In other noteworthy transactions in the natural resources sector, Anto assisted PT Julang Oca Permana on its IDR 140 billion rubber plantation assets divestment in Bengkulu. He also counseled PT Indomarta Multi Mining on its coal mining assets divestment in South Kalimantan and PT Alani Energi Utama on the divestment of a portofolio of green energy hydropower projects and renewable energy assets located in multiple regions such as South Sumatra, Lampung, Central Sulawesi and Southeast Sulawesi.
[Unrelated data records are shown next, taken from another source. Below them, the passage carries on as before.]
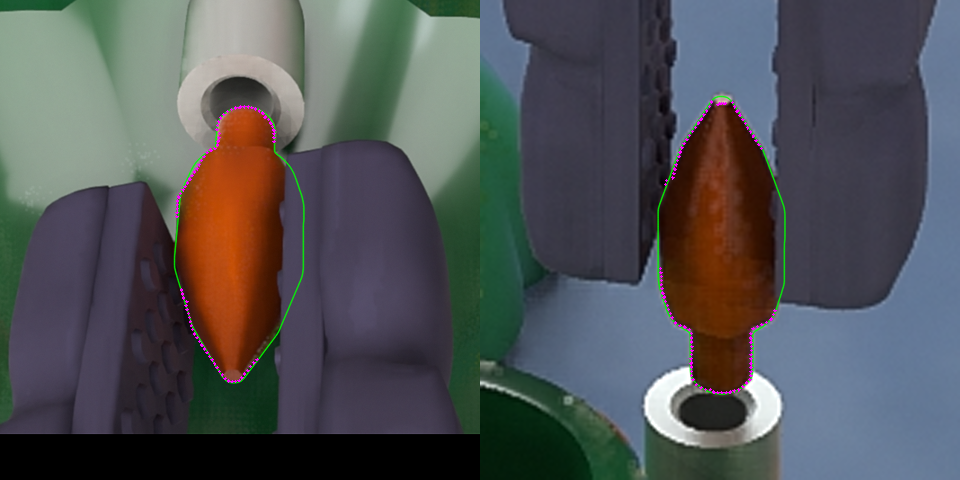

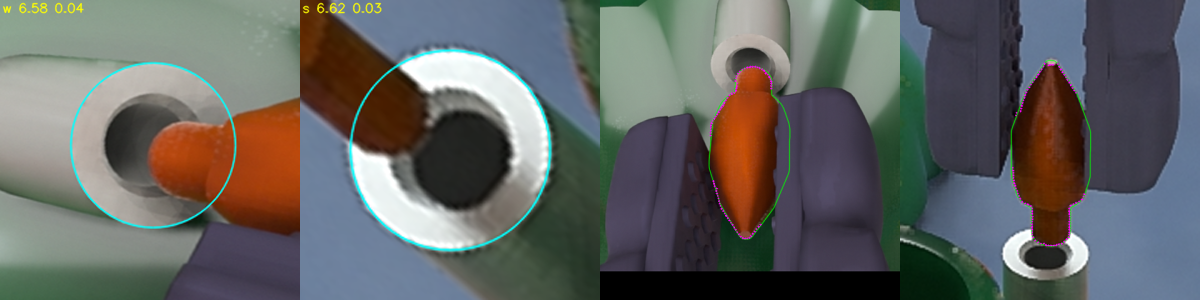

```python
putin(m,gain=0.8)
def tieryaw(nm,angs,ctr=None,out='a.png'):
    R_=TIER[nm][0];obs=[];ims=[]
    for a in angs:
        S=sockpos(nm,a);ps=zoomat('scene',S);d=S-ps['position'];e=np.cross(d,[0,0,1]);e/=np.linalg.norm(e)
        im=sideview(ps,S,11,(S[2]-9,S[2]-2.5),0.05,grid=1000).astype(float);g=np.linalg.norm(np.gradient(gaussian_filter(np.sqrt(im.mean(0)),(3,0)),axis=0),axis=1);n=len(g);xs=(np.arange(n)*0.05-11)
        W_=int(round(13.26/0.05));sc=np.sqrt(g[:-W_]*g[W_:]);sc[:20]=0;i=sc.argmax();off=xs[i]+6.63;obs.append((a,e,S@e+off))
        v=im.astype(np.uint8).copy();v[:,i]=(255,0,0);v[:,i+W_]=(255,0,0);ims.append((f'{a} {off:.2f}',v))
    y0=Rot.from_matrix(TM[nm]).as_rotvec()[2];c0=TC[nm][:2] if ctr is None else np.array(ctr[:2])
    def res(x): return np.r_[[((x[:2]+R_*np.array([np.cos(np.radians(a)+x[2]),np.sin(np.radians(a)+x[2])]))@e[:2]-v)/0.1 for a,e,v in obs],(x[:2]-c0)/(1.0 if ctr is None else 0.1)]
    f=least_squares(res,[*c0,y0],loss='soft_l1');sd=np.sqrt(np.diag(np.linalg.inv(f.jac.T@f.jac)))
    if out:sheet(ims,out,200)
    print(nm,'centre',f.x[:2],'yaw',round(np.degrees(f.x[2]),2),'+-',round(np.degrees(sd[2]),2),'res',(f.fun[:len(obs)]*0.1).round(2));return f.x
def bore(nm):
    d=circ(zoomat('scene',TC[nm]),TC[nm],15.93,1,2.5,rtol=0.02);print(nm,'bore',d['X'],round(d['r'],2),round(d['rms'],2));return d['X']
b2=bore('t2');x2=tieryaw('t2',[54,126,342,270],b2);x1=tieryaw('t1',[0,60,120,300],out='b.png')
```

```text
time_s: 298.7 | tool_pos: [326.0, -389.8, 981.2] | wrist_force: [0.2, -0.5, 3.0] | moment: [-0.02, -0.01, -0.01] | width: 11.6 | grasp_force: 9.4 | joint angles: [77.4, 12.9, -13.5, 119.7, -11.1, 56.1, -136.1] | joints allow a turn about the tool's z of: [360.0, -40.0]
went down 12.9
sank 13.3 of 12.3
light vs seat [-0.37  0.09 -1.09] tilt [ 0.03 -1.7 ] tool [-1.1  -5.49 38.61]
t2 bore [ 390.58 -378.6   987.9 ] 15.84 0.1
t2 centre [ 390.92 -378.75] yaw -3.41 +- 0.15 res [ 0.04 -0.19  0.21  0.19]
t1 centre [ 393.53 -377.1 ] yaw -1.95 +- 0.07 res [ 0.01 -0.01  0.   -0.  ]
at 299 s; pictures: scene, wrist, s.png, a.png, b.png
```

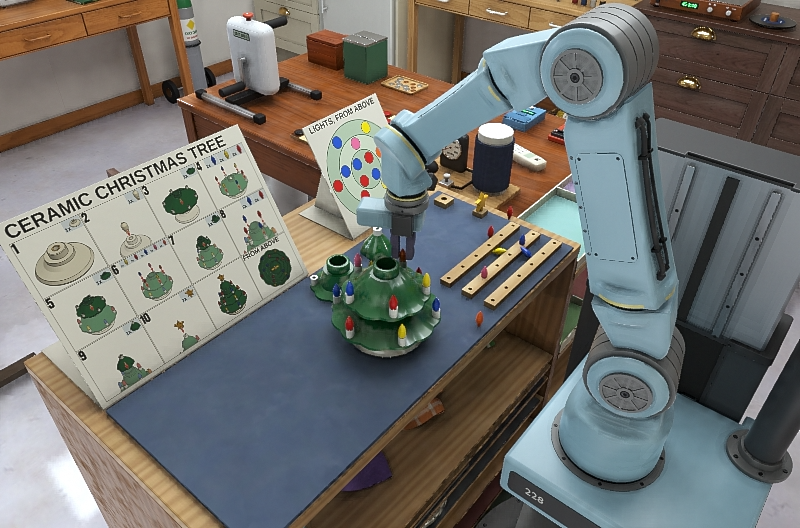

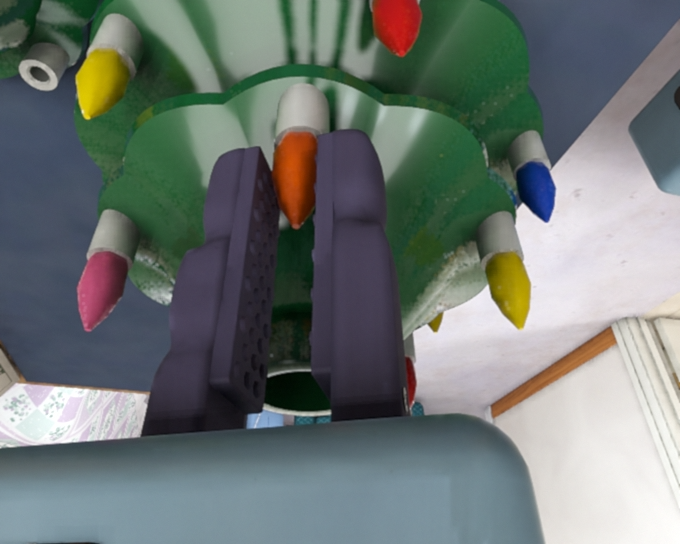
Anto is acknowledged by clients for his skills in cutting through complexity and has the ability to bring together precedents, commercial realities, and legal analysis to navigate transactions from inception to the finishing line, providing rock-solid and pragmatic legal advice. He is user-friendly, solutions-oriented and has a very commercial mindset that succinctly explains nuanced points as well as having an element of commerciality and focus on what is important to the client.